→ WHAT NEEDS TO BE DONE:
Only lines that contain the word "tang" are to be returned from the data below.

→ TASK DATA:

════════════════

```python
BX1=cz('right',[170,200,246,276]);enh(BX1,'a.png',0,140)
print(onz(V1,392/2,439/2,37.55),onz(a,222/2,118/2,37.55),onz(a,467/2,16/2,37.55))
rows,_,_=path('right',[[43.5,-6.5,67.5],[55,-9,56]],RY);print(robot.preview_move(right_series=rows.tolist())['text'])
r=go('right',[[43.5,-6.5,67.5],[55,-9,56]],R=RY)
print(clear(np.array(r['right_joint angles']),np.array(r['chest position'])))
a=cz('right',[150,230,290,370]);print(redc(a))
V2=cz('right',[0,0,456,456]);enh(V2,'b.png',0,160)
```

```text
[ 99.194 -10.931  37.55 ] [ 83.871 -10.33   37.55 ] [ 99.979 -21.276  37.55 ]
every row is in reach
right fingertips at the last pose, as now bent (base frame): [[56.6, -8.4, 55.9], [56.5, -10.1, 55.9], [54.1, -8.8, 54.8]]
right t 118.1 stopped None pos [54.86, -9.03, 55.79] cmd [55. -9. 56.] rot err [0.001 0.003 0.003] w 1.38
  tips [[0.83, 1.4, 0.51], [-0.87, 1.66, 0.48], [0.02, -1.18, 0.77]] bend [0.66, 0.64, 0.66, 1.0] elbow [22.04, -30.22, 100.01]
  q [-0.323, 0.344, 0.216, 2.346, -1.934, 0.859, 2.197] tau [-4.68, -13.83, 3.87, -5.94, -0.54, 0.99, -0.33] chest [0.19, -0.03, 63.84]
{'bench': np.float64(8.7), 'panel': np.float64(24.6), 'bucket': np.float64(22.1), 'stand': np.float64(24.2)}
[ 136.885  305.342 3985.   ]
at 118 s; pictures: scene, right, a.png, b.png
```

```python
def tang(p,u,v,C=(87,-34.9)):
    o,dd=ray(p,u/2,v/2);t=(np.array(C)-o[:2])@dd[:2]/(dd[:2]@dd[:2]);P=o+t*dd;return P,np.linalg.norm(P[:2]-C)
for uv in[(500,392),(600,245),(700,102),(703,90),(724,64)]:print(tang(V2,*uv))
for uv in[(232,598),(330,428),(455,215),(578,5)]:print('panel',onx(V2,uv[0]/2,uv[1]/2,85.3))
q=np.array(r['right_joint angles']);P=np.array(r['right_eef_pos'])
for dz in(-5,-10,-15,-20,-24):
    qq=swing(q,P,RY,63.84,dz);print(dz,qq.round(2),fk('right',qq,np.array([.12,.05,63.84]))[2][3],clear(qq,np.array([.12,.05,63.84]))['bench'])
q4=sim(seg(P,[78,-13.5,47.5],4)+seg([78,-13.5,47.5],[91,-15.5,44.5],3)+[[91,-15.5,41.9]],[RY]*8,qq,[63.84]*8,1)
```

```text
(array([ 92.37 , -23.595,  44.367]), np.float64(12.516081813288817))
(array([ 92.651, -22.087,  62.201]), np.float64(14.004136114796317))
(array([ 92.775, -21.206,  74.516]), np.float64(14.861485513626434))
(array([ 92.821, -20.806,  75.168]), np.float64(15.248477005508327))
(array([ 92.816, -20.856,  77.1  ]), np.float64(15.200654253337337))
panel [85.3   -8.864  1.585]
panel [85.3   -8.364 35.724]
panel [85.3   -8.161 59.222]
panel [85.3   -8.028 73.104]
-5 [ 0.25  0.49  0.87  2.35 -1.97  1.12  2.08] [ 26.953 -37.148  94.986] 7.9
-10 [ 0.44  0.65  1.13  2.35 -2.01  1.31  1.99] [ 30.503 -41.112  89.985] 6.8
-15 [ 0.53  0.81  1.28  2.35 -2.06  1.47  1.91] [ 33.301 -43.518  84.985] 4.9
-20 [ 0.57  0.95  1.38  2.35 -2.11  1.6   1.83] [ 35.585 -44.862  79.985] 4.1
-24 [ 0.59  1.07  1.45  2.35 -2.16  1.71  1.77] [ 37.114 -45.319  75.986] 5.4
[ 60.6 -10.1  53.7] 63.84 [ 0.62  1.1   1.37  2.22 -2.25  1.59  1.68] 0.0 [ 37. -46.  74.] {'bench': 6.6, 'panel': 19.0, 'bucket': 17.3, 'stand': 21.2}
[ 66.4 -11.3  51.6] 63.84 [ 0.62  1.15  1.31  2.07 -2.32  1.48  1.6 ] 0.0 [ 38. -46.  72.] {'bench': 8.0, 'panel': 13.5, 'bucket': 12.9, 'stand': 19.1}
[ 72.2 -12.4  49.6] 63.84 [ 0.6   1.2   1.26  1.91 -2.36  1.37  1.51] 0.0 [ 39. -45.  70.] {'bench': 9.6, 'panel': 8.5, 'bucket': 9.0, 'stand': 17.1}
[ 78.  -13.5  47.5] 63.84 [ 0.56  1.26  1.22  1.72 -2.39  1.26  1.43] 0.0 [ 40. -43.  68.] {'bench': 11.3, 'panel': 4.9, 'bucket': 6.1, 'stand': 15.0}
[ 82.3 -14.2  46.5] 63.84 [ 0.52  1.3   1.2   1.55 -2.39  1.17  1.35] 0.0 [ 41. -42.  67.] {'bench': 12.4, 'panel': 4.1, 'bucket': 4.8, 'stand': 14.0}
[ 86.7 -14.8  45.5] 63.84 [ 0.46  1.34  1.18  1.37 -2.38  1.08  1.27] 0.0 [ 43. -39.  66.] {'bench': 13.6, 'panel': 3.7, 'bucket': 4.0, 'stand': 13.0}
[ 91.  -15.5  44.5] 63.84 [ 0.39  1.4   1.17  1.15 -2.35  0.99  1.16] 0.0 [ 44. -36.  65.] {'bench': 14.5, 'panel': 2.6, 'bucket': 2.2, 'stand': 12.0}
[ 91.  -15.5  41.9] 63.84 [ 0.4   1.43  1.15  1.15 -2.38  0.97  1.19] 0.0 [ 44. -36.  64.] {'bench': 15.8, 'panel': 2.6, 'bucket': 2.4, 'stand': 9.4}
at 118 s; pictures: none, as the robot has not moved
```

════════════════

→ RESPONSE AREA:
def tang(p,u,v,C=(87,-34.9)):
for uv in[(500,392),(600,245),(700,102),(703,90),(724,64)]:print(tang(V2,*uv))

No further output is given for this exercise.